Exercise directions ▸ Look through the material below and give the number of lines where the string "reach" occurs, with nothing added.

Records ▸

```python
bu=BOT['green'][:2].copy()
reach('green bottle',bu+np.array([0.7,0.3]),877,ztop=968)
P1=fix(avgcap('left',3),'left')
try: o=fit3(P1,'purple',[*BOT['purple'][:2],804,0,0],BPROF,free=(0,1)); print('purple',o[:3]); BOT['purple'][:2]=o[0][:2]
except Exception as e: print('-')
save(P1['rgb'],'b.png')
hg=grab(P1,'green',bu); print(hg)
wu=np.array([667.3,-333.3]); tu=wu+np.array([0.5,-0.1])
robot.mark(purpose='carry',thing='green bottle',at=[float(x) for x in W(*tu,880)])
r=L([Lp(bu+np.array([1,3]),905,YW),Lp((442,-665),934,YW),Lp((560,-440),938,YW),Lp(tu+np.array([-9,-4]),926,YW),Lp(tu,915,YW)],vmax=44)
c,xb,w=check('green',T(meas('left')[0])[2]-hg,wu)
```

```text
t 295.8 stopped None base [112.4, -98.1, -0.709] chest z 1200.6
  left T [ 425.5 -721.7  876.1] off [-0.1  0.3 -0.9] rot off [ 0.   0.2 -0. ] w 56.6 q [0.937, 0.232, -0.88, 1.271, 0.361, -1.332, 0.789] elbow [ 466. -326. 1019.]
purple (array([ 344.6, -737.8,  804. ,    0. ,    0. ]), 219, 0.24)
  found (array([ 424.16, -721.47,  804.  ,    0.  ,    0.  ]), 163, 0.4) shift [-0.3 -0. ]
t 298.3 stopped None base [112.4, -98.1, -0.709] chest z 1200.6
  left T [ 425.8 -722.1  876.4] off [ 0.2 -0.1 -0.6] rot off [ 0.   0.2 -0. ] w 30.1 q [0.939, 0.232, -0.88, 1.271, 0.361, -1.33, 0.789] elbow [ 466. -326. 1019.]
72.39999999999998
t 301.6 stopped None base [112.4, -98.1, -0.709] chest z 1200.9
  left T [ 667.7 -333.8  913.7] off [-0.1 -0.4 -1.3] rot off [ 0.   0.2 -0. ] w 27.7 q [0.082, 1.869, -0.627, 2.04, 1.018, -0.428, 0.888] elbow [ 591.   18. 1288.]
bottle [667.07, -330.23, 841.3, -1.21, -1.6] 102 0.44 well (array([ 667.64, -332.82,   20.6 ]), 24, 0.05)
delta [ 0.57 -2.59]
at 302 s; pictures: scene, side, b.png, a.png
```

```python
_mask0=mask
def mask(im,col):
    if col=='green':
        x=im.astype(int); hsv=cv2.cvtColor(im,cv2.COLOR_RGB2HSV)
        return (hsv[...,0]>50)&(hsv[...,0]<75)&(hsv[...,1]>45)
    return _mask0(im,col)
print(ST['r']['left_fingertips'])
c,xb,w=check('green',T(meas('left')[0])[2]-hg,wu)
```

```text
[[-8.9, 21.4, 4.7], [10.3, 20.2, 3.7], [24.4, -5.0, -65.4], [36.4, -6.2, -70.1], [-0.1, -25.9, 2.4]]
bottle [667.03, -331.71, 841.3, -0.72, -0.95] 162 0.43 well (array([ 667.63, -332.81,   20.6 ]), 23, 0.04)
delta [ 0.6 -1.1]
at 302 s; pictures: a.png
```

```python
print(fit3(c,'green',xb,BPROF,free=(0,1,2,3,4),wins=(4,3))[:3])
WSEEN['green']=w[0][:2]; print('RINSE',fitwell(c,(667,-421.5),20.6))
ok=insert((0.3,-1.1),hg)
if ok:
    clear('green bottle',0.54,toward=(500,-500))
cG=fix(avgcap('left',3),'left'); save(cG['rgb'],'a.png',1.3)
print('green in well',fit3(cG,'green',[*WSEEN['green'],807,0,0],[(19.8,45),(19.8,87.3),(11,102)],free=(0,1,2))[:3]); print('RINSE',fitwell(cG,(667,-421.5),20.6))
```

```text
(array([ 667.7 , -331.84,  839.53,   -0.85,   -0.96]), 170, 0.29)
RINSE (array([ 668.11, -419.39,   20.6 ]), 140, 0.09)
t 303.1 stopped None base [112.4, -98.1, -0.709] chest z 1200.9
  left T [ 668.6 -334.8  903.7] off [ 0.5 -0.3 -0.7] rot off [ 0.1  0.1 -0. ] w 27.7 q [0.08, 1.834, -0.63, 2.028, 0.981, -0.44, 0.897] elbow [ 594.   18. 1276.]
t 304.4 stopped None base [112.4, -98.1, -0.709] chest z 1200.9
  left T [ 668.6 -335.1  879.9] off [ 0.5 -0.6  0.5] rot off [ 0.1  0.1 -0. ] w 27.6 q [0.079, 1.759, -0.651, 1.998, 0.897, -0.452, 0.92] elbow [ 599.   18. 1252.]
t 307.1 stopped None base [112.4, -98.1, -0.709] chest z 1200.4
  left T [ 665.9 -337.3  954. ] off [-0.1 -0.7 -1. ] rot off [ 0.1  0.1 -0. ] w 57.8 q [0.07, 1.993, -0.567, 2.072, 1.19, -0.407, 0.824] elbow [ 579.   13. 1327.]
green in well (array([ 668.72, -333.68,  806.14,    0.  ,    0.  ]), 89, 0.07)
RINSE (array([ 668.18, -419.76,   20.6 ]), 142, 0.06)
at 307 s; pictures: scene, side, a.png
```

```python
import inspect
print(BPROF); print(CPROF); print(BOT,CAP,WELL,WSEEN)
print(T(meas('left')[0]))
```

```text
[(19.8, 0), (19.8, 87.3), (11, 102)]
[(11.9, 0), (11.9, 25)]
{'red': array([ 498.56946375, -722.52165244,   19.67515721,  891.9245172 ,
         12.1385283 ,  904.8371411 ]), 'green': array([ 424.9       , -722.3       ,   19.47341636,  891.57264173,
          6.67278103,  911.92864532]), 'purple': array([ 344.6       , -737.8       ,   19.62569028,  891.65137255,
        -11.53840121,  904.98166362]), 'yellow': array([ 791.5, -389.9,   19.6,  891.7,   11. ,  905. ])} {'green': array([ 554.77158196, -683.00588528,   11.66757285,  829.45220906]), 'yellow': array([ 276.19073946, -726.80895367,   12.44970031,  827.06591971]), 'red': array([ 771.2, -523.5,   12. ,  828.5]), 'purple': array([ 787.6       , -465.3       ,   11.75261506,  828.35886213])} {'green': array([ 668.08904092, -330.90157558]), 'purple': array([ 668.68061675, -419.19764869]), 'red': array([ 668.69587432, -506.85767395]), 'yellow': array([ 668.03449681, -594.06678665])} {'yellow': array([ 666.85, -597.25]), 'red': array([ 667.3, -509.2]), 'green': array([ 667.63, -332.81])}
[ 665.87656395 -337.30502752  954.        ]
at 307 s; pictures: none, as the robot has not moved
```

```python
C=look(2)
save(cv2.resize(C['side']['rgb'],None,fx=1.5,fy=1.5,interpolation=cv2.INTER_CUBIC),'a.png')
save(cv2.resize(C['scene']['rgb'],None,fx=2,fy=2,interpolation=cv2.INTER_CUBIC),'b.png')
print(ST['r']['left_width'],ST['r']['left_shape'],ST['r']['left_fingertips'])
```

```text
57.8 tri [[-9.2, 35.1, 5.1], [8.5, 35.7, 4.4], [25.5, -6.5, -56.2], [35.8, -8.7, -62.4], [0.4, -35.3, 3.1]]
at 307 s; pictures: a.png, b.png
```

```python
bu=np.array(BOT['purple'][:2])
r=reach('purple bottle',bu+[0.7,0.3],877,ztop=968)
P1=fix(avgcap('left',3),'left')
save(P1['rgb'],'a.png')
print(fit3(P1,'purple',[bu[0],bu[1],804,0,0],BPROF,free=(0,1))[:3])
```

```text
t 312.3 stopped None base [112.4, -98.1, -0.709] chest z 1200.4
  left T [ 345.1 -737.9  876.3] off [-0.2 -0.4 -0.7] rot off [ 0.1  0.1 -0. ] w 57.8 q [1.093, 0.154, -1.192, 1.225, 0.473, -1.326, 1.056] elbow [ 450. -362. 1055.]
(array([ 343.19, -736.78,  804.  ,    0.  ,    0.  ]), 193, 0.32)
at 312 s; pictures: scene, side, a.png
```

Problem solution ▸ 2